The likelihood is that we’ll see more like 205-210bhp in road trim, but over 230bhp for race teams. With the Panigale R’s enormous 112mm pistons slapping away at 11,750rpm (116mm in the stocker, redlining at 10,500rpm), the Superquadro is already at its outer limits for bore and rev ceiling harmony. More revs mean more power, and that’s far more achievable with multi-cylinder engines – but an inline four is too ordinary for Ducati, hence the move to a V4.

Stoner, Valencia MotoGP 2009
Stoner, Valencia MotoGP 2009

One version, or two?

All the indications suggest that we’ll get two engine versions across a three-bike range.
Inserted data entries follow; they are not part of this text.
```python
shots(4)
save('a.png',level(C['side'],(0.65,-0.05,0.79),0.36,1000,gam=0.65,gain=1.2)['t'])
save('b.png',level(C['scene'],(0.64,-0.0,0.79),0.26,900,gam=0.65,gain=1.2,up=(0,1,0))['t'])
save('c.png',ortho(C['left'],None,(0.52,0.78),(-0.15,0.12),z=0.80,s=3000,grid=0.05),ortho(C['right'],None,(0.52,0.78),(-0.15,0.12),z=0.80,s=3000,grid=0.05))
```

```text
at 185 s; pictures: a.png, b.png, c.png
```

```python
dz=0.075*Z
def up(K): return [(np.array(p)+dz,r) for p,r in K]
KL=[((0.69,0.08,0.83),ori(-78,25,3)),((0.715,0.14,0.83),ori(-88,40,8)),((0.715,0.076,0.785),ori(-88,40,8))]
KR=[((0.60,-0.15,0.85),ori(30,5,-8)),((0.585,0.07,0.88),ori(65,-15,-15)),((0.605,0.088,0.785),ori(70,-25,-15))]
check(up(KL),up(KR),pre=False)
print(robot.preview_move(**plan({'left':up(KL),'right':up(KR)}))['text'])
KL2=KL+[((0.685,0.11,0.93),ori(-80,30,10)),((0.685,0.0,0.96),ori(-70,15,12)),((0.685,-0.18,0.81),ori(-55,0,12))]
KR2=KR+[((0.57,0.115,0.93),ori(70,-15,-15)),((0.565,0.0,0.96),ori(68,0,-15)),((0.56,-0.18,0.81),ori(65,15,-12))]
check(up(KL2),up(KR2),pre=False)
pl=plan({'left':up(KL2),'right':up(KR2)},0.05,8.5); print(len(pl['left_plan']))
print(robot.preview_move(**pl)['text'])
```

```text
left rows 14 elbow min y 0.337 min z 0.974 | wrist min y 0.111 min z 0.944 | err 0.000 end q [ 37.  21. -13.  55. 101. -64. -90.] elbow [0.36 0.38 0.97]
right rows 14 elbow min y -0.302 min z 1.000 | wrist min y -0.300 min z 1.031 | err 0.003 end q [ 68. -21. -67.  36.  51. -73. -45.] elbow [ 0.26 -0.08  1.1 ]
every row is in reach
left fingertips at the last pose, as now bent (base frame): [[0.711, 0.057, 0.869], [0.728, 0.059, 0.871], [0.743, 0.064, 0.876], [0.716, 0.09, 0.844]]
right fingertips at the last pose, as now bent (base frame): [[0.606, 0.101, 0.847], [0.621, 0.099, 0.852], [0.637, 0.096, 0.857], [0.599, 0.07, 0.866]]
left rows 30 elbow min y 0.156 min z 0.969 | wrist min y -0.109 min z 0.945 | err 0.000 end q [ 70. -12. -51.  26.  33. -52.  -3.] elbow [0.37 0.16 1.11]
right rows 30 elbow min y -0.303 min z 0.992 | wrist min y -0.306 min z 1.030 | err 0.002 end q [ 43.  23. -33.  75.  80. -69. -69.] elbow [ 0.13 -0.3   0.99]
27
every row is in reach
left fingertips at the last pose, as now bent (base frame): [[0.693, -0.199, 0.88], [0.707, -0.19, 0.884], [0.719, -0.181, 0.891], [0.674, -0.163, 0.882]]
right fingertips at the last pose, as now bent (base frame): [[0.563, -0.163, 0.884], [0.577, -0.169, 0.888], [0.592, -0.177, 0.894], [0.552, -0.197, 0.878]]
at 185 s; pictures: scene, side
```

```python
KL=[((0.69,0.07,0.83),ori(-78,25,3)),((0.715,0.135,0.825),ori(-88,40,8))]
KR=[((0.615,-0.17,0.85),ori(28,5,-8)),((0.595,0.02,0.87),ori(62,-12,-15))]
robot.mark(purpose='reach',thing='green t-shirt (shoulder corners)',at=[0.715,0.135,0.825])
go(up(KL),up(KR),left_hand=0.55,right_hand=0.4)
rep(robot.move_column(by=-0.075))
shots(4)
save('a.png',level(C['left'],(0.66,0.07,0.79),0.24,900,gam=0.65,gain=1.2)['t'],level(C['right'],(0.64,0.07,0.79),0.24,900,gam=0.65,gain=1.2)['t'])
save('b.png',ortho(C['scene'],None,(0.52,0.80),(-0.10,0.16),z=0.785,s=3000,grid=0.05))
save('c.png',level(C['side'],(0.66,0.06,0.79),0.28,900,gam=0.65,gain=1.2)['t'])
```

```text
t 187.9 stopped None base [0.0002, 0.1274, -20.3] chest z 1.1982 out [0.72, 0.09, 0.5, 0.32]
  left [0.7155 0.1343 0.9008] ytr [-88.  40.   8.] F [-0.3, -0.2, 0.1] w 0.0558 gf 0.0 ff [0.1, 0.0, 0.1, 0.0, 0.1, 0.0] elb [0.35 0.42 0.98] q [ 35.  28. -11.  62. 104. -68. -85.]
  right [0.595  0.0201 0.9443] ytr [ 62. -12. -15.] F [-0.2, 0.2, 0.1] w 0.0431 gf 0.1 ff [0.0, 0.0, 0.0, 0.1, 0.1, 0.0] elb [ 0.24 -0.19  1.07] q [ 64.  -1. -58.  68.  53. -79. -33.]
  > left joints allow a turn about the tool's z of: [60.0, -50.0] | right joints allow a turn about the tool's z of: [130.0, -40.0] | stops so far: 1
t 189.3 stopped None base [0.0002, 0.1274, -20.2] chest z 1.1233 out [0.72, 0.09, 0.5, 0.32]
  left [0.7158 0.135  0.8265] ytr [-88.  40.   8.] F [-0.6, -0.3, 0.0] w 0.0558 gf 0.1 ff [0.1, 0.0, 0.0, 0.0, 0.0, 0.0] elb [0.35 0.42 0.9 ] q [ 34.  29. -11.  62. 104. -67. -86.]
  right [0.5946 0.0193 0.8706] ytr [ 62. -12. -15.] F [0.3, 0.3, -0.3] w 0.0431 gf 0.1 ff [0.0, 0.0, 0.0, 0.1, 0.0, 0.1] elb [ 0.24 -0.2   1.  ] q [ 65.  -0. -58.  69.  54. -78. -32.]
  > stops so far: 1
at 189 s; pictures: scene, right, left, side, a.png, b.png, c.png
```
The current R is 1198cc, while the base and S models are 1285cc – and we expect Ducati to continue this tried and tested route. What is beyond any doubt is that there will have to be a 1000cc version in order to comply with racing regulations for four cylinder bikes, and that those same regulations will force the release of a road-going homologation version.

Further still, this means that the new R model will have to cost less than 40,000 Euros (circa £35,500) to comply with World Superbike rulings. The race teams may force another significant point of difference, too. While all three test mules spied so far have featured the single-sided swingarm we’ve come to expect on Ducati’s flagship (ever since the massive 1098 climb-down in a post-999 world)– there’s a chance the R will boast a twin-spar item.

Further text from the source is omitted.